People Press Play: People Press Play

People Press Play
People Press Play
Morr Music
2007-07-03

So watery, amorphous, and lulled, People Press Play is a perfect album to fall asleep to. Faint praise? Unavoidably yes. Several tours of this self-titled debut reveal that the ambient Danish foursome of People Press Play didn’t strive for much beyond the sounds of solitude and slumber. It’s a consistent but sophomorically effete aesthetic. What this synthesis of washed-out texture, loopy beats, and granular atmospherics produces is a drowsy background, neither compelling nor catchy.

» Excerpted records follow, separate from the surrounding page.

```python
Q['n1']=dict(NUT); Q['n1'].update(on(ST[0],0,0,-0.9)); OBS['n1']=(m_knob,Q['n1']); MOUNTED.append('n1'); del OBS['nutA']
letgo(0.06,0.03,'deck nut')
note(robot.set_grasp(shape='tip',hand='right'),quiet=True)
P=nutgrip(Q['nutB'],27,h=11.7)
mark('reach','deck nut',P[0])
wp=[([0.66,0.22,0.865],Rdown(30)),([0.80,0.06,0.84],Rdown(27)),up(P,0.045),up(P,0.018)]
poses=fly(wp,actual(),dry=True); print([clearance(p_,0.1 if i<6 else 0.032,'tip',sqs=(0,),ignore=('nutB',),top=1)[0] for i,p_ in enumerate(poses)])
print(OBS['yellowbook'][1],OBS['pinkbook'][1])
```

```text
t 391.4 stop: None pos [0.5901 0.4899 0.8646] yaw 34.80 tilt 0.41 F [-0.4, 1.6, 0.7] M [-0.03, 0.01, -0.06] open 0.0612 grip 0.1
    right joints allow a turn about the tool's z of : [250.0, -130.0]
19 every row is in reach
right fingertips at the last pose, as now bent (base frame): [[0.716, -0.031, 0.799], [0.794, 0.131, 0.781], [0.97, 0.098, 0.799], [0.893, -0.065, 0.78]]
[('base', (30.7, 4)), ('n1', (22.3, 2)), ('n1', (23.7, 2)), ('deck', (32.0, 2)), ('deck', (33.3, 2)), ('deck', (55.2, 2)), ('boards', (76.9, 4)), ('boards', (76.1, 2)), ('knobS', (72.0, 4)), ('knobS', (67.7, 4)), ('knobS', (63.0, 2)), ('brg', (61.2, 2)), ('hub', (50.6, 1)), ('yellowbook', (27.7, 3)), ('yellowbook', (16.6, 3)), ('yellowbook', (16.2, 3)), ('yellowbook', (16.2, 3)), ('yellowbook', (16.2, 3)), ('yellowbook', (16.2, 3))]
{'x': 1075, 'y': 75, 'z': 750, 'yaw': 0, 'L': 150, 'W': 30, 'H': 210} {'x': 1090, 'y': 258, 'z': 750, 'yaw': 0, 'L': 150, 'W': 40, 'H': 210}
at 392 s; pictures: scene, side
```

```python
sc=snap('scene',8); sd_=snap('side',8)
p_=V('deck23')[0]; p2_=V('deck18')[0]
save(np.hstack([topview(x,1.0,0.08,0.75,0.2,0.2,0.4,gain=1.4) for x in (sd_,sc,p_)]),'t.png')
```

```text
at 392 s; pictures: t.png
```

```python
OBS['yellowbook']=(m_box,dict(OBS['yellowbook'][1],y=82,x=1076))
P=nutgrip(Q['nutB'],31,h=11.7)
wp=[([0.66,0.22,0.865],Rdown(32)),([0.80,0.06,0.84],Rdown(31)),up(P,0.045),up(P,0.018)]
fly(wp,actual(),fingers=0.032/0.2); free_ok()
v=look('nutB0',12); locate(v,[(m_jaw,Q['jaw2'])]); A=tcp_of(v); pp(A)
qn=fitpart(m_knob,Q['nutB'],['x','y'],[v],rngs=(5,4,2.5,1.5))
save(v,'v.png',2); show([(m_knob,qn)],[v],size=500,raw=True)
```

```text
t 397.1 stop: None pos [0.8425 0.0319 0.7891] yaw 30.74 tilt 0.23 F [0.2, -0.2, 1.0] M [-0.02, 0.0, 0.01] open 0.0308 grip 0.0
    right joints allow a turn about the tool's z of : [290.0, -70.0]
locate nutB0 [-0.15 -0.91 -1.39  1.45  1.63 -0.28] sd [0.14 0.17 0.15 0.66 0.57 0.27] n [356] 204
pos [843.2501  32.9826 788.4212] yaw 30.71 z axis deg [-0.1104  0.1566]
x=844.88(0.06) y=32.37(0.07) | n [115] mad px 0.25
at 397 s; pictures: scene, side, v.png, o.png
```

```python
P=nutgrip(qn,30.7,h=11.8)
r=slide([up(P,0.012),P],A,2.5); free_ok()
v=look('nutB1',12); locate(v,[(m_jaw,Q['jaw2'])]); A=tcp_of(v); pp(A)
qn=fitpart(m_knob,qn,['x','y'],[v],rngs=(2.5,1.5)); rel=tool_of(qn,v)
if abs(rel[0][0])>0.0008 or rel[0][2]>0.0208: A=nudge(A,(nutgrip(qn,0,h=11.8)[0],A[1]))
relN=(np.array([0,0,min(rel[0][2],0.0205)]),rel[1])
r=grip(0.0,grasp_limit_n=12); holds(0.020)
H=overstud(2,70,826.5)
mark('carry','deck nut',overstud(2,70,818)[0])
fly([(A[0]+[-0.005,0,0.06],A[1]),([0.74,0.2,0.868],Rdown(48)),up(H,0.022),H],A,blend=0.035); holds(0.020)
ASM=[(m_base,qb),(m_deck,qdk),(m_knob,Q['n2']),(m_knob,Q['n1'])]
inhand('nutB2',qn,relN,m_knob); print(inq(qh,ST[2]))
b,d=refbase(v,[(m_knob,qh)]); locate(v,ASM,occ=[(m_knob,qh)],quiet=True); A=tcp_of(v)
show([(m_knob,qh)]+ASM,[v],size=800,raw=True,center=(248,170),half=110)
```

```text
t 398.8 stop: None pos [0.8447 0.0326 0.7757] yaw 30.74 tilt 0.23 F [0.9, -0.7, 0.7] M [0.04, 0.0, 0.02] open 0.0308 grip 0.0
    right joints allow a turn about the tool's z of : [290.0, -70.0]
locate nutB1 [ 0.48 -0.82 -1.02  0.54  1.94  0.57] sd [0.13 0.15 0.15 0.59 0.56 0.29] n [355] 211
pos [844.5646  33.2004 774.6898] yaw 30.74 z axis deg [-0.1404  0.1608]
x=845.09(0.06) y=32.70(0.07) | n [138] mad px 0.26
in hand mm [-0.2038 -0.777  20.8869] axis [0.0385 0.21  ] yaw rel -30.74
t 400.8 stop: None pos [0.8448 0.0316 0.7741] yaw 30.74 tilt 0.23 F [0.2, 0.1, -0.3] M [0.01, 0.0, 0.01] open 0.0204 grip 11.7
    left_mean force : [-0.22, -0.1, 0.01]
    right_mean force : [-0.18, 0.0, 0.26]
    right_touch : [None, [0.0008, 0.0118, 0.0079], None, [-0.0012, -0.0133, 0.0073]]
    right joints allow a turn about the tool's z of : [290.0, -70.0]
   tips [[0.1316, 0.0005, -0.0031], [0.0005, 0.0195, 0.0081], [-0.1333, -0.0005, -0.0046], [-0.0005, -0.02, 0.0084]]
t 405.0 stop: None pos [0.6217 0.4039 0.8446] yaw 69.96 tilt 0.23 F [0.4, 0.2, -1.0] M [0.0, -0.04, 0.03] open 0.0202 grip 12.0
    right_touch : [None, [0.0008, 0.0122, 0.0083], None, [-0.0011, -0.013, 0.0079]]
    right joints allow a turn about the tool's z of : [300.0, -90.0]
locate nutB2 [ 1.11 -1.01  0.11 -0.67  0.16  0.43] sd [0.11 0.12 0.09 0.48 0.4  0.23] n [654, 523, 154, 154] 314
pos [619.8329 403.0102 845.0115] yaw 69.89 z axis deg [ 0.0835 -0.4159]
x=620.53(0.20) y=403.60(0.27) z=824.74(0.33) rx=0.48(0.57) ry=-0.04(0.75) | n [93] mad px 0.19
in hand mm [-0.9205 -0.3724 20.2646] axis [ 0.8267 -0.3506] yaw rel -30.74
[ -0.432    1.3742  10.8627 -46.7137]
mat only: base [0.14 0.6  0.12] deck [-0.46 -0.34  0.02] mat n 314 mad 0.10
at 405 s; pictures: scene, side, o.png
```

It’s difficult to parse a collection as stylistically mute and repetitious as People Press Play. The ten entries here so amorphously bleed into one another as to be anonymous. The sandy electronica of “Girl” and “Everything” are the same side of the same coin. Both unfold deliberately, even inoffensively, with overcast swirls, ripples, and blips ambling on to non-descript ends. The set-up, follow-through, and destination don’t spring from each other, vis a vis ideal progression, as much as they blend into one ossified whole.

The moods are similarly non-starting. A ghostly, mechanical grayness wants to dominate part of the album’s canvass. But the driftless, often insouciant arrangements can’t imprint the fullness of any sentiment or aura. The static ebb of “Studio” is just an exercise in computerized dryness, and not the witching-hour comedown its details desired to conjure up. “Before Me” works with an admirable contrast of brittle click ’n’ clack and airy vocals, intentionally aiming at imprecise ambiguity. But its sputters and various up-and-down effects are too disjointed to forge even an inscrutable tone. Only on “That Walk”, the album’s one shining moment, do the sonics forcefully push for palpable tension — it’s ominous, eerie, and, best of all, a fully-realized creation.

I shouldn’t leave the impression that People Press Play just composes electronic instrumentals. Three of the members — Anders Remmer, Jesper Skaaning, and Thomas Knak — account for the songcraft while Sara Savery supplies the breathy, wafer-light vocals. This inclusion amounts to little, substantively. Savery’s delivery is as languid as its surroundings, more operating as a layer of skimpy texture than as an anchor for melody. She’s too unassertive on “Always Wrong” to imbue the track with resonant melancholy; it’s just a rainy affair. The lyricism too is abrupt, repetitive, and non-specific, injecting filler sounds where perhaps some narrative heft was needed.

Or perhaps she’s part of the problem rather than just an ancillary bystander to a greater miscalculation? Without Savery, the fluid soundscapes of People Press Play could have functioned as a suite akin to a cinematic score — overly regularized, yes, but at least of the same conceptual mind. With her intermittent vocals, so adrift and detached from a distinct framework, that unity evaporates.

It’s difficult to say one way or the other, but, certainly, this debut requires more than simple cosmetic touch-ups to reach a serious standard of ambient pop. The limitations seem self-imposed. People Press Play mustered up such an intentionally inhibited spectrum of emotion, mood, and sonics to craft the aural likeness of a withdrawn comedown. The results, short on vitality and vivid coloration, are all too much of a sleepy letdown.